How to Reduce the Clinician Stress of Patient Transports

By Halley Herndon, RN, Senior Clinical Consultant, Philips Capsule
Twitter: @capsule_tech

As an emergency nurse, I can attest that patient transports of critically ill patients can be stressful.

Every clinician on a transport is aware that unexpected events could occur in an elevator or hallway, even if the destination is only a few minutes away. Most transports, thankfully, go without incident. But, in those instances when adverse events do occur, stress levels elevate, as each passing second holds heightened importance in the wellbeing of the patient. Everyone involved in that transport, typically two nurses, and perhaps a respiratory therapist addresses the immediate medical emergency to stabilize the patient.

During these intense moments, if we can spare a second, we scribble down the patient’s vital signs data on any nearby sheet of paper, the bed sheets, or our scrubs so we can inform clinicians at the next location.

That means sometimes data from monitoring devices used during transport is typically lost because the devices were not connected to the network and the associated downstream systems. If the patient is stabilized and able to continue to the next care location, the transport information is then typically incomplete because nurses were understandably more focused on saving a patient’s life.

Yet automatically capturing that monitoring data during transport is possible and can be utilized to ease the nurses’ burden and help clinicians at the next care location deliver continued care. Vital signs data from transports can also help researchers determine what happened to the patient and if such events could be prevented in future transports.

Expect the Unexpected
Unexpected or adverse events during transport are infrequent, but not uncommon. A university hospital study of 262 intra-facility transports, for example, found 26% had an adverse event affecting the critically ill patient, and in 17% of those transports, the adverse event was considered serious, such as oxygen desaturation and hemodynamic instability. A smaller audit of transports from another medical center found 44% of transfers resulted in an incident.

If an event does occur, nurses will stabilize enroute, and the patient will likely need additional interventional care upon arrival. Data lacking from the transport means an incomplete record, resulting in less informed decisions at the next care location. That is part of the reason why, according to a 2017 survey, 78% of physician leaders say incomplete data on patients is the biggest threat to their welfare, while 97% of nurses say having a gap-free patient monitoring data record is essential for good patient care.

Similarly, in a study of EHR users across the hospital, providers working on general medical/surgical departments reported that the highest perceived safety risks associated with the EHR (aside from a system shutdown) were “failure to find or use the most recent patient data” and “incomplete or missing patient data.”

A Gapless Record
Real-time monitoring device data capture into the electronic health record (EHR) and other downstream systems during transport alleviates clinicians from needing to remember and manually input relevant vital signs that occurred, which can be challenging even on uncomplicated transports.
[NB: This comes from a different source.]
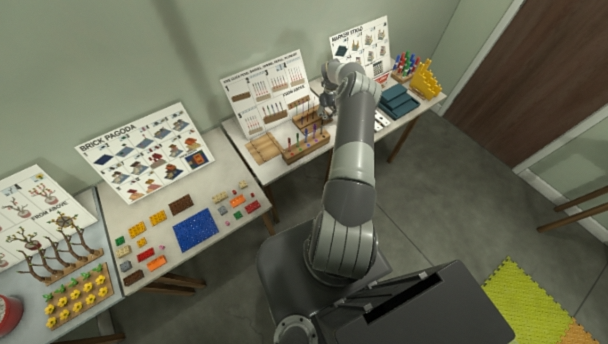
Automated data capture enables a smooth handoff to the next care location where a new care team assumes management. Researchers found after interviewing 49 nurses about transports between the emergency department and the inpatient department that ensuring “continuity of information” between the two teams was one of the most common challenges. Similarly, a random sample of 107 handoffs between the emergency department and the inpatient units found 30% of these transports had defective communication, with authors citing inaccurate or incomplete data as one of the top causes of the communication breakdown.

Improving communication means ensuring clinicians at the next care location have a complete and accurate picture of the patient to support safe decisions and prevent errors.

A complete record also supports meaningful research. The first of six questions clinicians conducting research should ask themselves is: “How complete are the data?,” according to a consensus published by a large, international group of experts from 29 medical schools, hospitals and other institutions, including Harvard University, University of Pennsylvania, University of Toronto, Centre de Recherche des Cordeliers in Paris, University Magna Graecia of Catanzaro in Italy, National University of Singapore, and many others. When the patient’s record includes multiple data gaps during transports, it could make that patient ineligible for a study.

Easing Documentation Burden
Although a patient’s health and safety come first, documenting relevant patient monitoring device data during transport is, nonetheless, a challenge for nurses and can contribute to feelings of burnout. Nurses even refer to intrahospital transports of critically ill patients to another department as “a marathon race” due to the stress of what could happen between care locations.

That is why hospitals worldwide utilize medical device integration (MDI) technology that automatically captures and timestamps monitoring device data during the transport to ensure that data is not lost or misremembered. At the next care location, or when reconnected with the hospital network, that data is uploaded to the EHR and downstream systems.

Freeing nurses and other clinicians from manually capturing and reporting the monitoring data can reduce some of their stress while allowing the transport team to maintain a greater focus on the patient instead of documentation, which can enable safe and effective transports and handoffs.